Il fut arrêté à Vaugirard par un corps de garde du roi de Navarre, et relâché par l'ordre même du foi, à cause de sa qualité de religieux. Arrivé à Saint-Cloud, il s'adressa au duc d'Angoulême pour parvenir à parler au roi. On tient de ce duc lui-même qu'il fut d'abord frappé de la physionomie sinistre de cet homme; toutefois sans faire à ce sujet aucune réflexion, il le renvoya, lui disant que le roi étoit déjà retiré et ne pouvoit pas le voir ce jour-là.
Clément alla trouver alors La Guesle, procureur-général, qui, ayant reconnu la main du premier président sur la lettre de créance qu'il lui présenta, lui promit l'audience qu'il demandoit pour le lendemain matin, et le conduisit en effet, vers huit heures, dans le cabinet du roi. Ce prince prit la lettre de créance et la lut; alors le procureur général et M. de Clermont qui étoient seuls dans le cabinet, s'étant éloignés de quelques pas, sur ce que Clément témoigna avoir quelque chose à dire en particulier au roi, ce malheureux tira un couteau de sa manche, le lui plongea dans le ventre et l'y laissa. Henri, poussant un grand cri, retira lui-même le couteau et en frappa l'assassin au visage. Celui-ci fut aussitôt assommé, percé de coups par les gardes qui accoururent au bruit, et jeté par les fenêtres.
Dès le soir même la blessure du roi fut jugée mortelle. Il se prépara dès lors à son dernier moment par les actes de la piété la plus humble et la plus ardente; se confessa deux fois, et reçut le saint viatique[158]. Avant de mourir il exhorta les seigneurs qui l'environnoient à reconnoître après lui Henri de Bourbon pour légitime souverain, et avertit celui-ci, qu'il embrassa et tint long-temps pressé sur son sein, qu'il ne seroit jamais roi de France, s'il ne se faisoit catholique. Henri III expira le lendemain, 2 août, vers les quatre heures du matin.

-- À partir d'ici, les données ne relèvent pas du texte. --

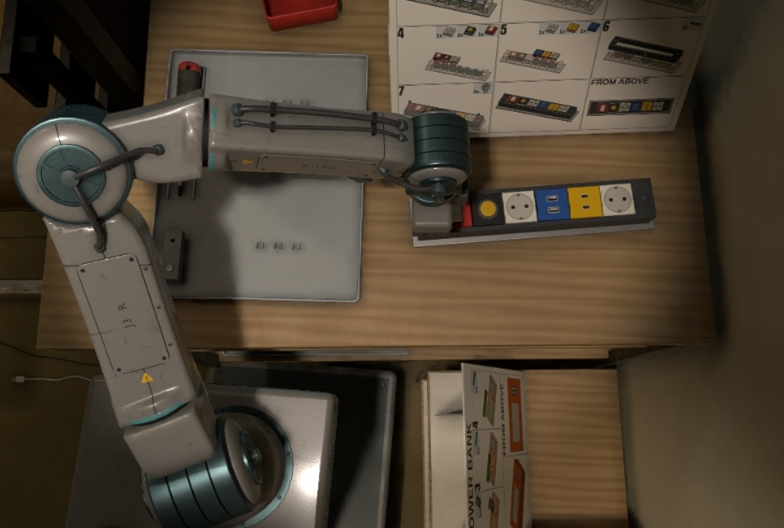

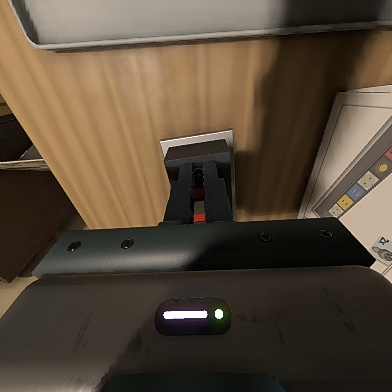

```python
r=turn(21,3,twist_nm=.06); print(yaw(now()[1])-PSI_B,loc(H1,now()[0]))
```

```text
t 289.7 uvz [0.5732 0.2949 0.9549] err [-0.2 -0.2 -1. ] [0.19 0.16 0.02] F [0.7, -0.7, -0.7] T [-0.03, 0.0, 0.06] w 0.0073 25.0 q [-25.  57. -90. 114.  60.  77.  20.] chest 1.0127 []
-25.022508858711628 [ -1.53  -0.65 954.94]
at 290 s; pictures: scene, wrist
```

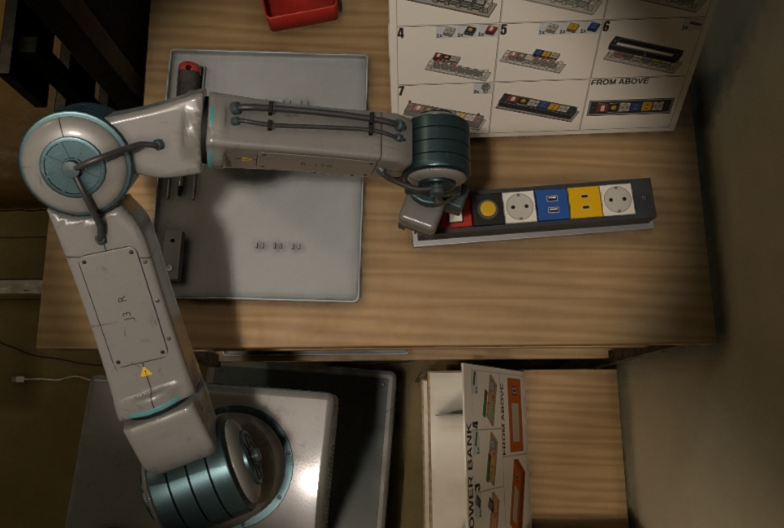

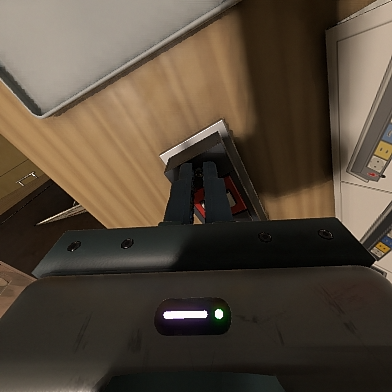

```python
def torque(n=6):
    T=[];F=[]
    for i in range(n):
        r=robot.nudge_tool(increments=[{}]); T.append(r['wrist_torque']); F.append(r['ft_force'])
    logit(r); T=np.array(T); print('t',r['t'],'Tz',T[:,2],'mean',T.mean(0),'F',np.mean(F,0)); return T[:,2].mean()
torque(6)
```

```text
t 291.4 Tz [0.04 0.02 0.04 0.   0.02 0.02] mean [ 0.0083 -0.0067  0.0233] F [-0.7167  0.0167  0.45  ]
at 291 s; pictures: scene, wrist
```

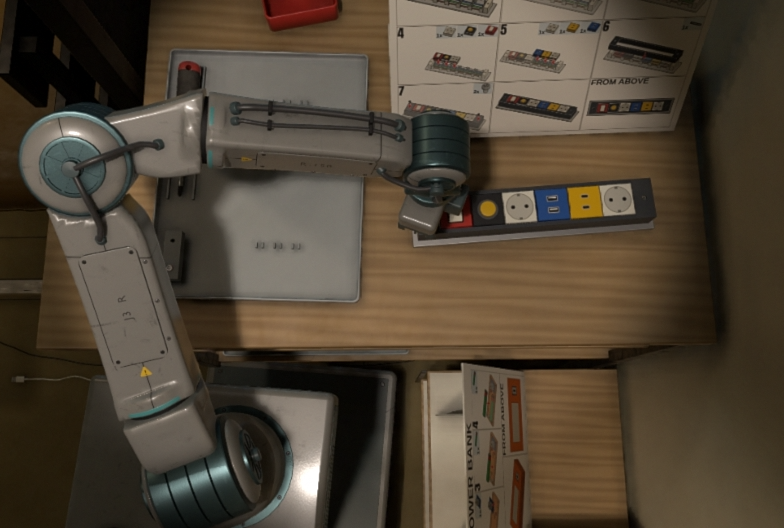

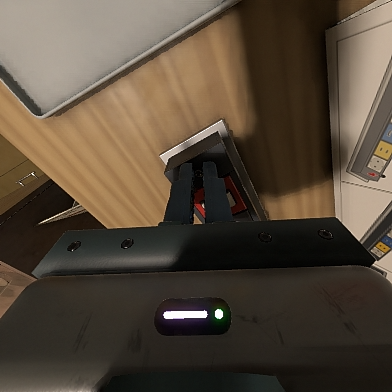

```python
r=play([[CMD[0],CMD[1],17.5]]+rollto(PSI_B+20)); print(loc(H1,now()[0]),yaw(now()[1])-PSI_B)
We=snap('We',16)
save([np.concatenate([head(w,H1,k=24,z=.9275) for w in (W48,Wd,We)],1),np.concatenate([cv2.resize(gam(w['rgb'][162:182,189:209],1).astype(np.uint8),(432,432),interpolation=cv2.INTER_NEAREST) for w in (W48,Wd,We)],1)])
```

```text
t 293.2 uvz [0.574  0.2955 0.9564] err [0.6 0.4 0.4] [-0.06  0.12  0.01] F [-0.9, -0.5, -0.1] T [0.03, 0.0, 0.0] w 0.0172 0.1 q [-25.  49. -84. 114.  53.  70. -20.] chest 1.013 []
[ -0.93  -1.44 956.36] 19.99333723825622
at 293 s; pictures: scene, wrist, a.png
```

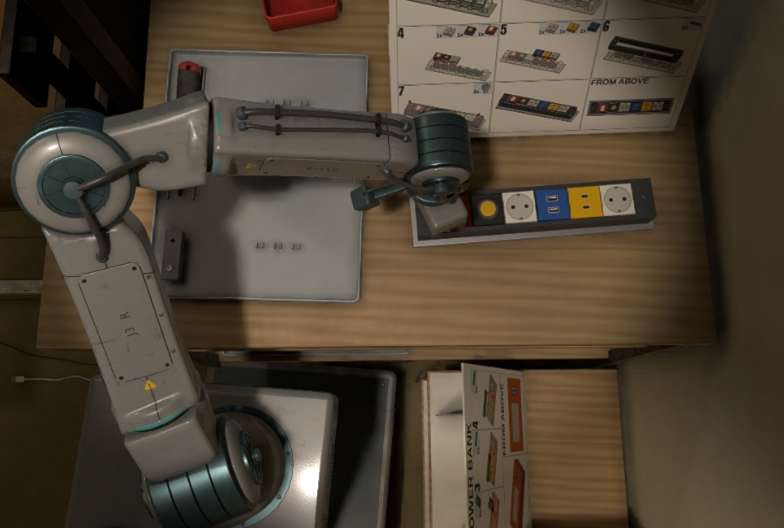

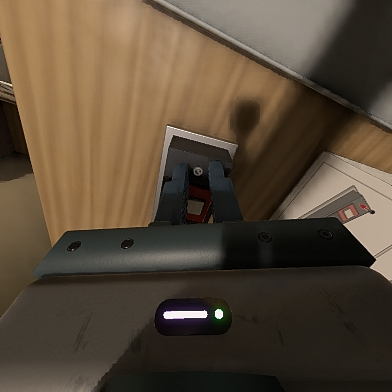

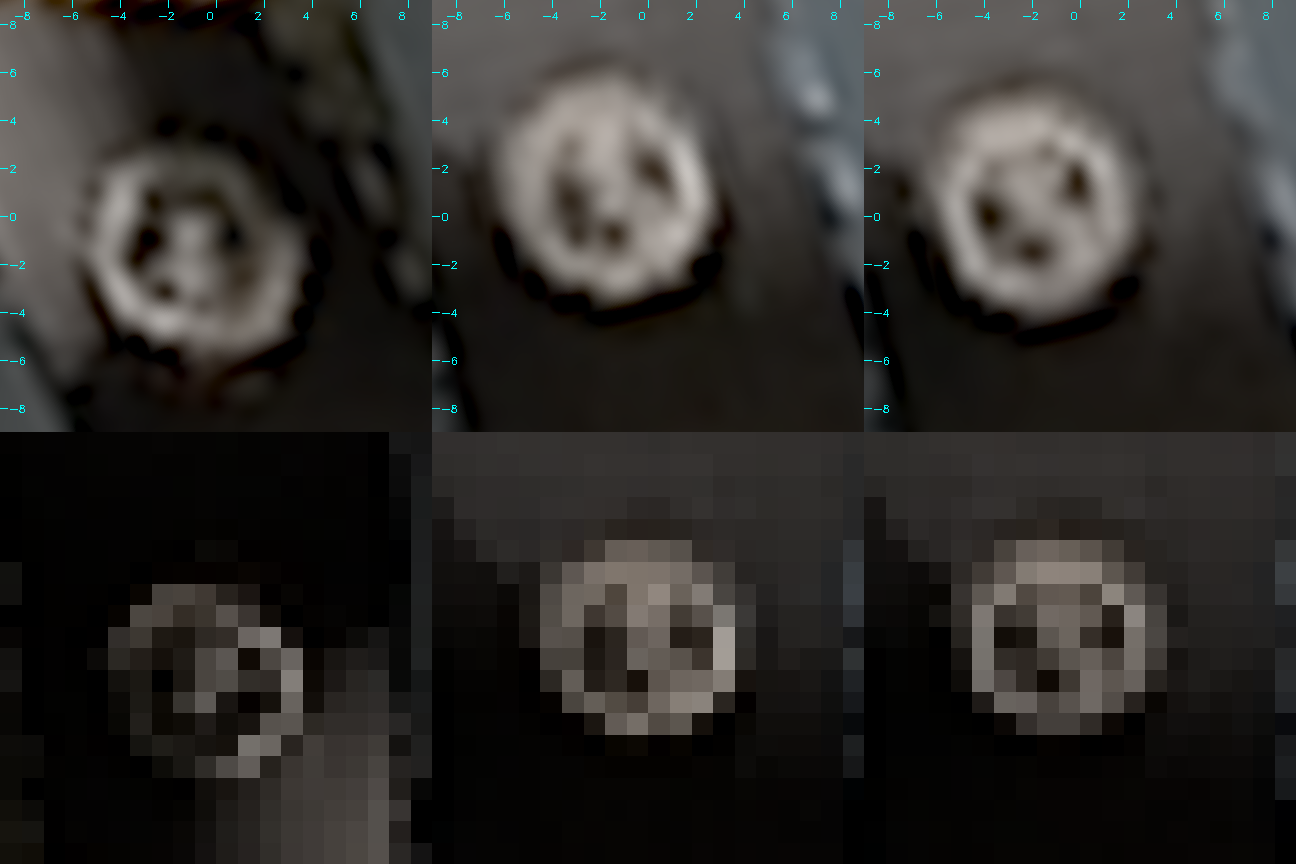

Peu s'en fallut que le roi de Navarre, que nous appellerons maintenant du beau nom de Henri IV, ne fît en ce moment même une triste épreuve de cette parole prophétique; et c'est ici que se fait voir le véritable caractère de la ligue générale de la France, si différente de la ligue particulière de Paris. À peine Henri III eut-il rendu le dernier soupir, qu'une fermentation sourde agita l'armée, et que toute cette noblesse catholique, qui avoit suivi avec tant d'ardeur le feu roi à la conquête de sa capitale, parut disposée à abandonner son successeur. Quelques-uns sans doute voulurent profiter de la circonstance pour faire acheter leurs services; mais l'événement prouva que le plus grand nombre n'écoutoit que son zèle religieux, et se faisoit scrupule de servir un roi huguenot. Ceux-ci le lui déclarèrent avec franchise et fermeté; et pour les ramener, il lui fallut toute la force de son caractère et toute l'adresse de sa politique. Il y réussit en grande partie, toutefois sous la promesse, confirmée par serment, de maintenir dans le royaume la religion catholique, sans rien innover à cet égard[159], de se faire instruire, et de se soumettre aux décisions d'un concile général ou national avant six mois. Cependant la défection de d'Épernon, que des mécontentements particuliers, plus que des motifs de religion, déterminèrent à se retirer avec ses troupes dans son gouvernement, fut d'un mauvais exemple pour plusieurs qui l'imitèrent, ce qui affoiblit tellement l'armée du roi, qu'il se vit dans la nécessite de lever le siége de Paris. Après avoir mis ordre aux affaires les plus pressantes, nommé ou confirmé dans les divers emplois les officiers civils ou militaires de provinces qui reconnoissoient sa domination, il partagea ses troupes en trois corps, dont les deux premiers furent envoyés en Champagne, tandis qu'à la tête du troisième, il se dirigea vers la Normandie pour y faire sa jonction avec l'armée auxiliaire que l'Angleterre avoit promis de lui envoyer.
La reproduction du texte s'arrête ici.